– Адмирал Даркадо не дурак, он прекрасно понимает, что должен закончить войну до зимы и не будет считаться с потерями. Волосатики взломают нашу оборону и захватят Линегарт. Так будет.
– Если? – Консул уже взял себя в руки.
– Если мы им не врежем. – Селтих постучал пальцем по папке. – Здесь мои расчёты, которые предполагают кратное увеличение помощи Компании в ближайшие недели. Ознакомься и поддержи меня на сегодняшней вечерней встрече с Абедалофом. Времени мало, поставки должны начаться как можно скорее.
– Иначе?
– Иначе нам с тобой придется уносить с Кардонии ноги, а Махим снова станет консулом.
Кучирг поморщился, демонстрируя своё отношение к нарисованной перспективе, однако последнее заявление вызвало у него скепсис:
– Махим уже никем не станет, ты же слышал.
– И об этом я тоже хотел с тобой поговорить, – в тон консулу сказал генерал.
– Да?
Селтих помолчал, пристально глядя на собеседника, после чего негромко, но очень твёрдо произнёс:
– Мне не нравится предложение Арбедалочика.
– Не хочешь убивать Махима? – удивился Кучирг.
Удивился настолько, что даже голос повысил, забыв о том, что некоторые вещи требуется обсуждать полушёпотом. Даже в собственном кабинете. Особенно – в собственном кабинете.
– Я хочу убить Махима, – не стал отрицать генерал. – Но меня не устраивает банальное покушение в поезде, потому что в нём легко обвинить нас.
– Абедалоф сказал, что доказательства вины ушерцев будут несокрушимыми.
– Оголтелые сторонники, которых у Махима полным-полно, не поверят никаким доказательствам.
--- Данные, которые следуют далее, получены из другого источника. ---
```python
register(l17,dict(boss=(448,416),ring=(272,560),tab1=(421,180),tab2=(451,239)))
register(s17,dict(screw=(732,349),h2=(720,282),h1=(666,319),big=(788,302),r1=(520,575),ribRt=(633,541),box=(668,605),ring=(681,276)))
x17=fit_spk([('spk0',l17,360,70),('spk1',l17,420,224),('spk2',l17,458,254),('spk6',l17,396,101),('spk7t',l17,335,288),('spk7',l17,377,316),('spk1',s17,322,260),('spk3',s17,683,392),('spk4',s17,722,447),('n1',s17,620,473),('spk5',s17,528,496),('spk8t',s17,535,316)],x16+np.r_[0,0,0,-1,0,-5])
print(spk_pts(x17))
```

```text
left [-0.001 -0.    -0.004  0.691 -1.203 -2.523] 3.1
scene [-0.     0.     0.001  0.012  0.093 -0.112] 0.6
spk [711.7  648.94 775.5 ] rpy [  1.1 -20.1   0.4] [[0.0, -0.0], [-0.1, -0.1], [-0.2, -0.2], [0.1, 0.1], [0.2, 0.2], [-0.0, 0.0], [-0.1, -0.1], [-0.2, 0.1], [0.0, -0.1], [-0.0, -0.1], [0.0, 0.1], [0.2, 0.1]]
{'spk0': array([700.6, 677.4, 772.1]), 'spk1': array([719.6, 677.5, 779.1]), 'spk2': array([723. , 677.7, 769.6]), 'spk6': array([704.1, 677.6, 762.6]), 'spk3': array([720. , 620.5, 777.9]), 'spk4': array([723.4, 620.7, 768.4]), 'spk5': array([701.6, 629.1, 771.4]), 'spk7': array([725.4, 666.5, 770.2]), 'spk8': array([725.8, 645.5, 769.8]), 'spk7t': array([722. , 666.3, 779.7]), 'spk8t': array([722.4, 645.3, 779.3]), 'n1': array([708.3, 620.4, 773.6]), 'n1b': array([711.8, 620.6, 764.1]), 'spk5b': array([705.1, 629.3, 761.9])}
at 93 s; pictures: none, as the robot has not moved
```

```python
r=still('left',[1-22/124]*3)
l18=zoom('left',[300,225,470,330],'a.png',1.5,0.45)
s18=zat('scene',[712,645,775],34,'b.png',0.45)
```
А «несокрушимых» не будет, потому что Арбедалочик собирается держать нас этим убийством в узде. Не сомневаюсь, что он сам запустит альтернативную версию покушения, чтобы сделать нас более послушными.
– Вот уж не ожидал, что ты параноик.
– Я, может, и параноик. – Селтих снял с плеча несуществующую пылинку. – Но Абедалоф – галанит. Доверять ему – верх идиотизма.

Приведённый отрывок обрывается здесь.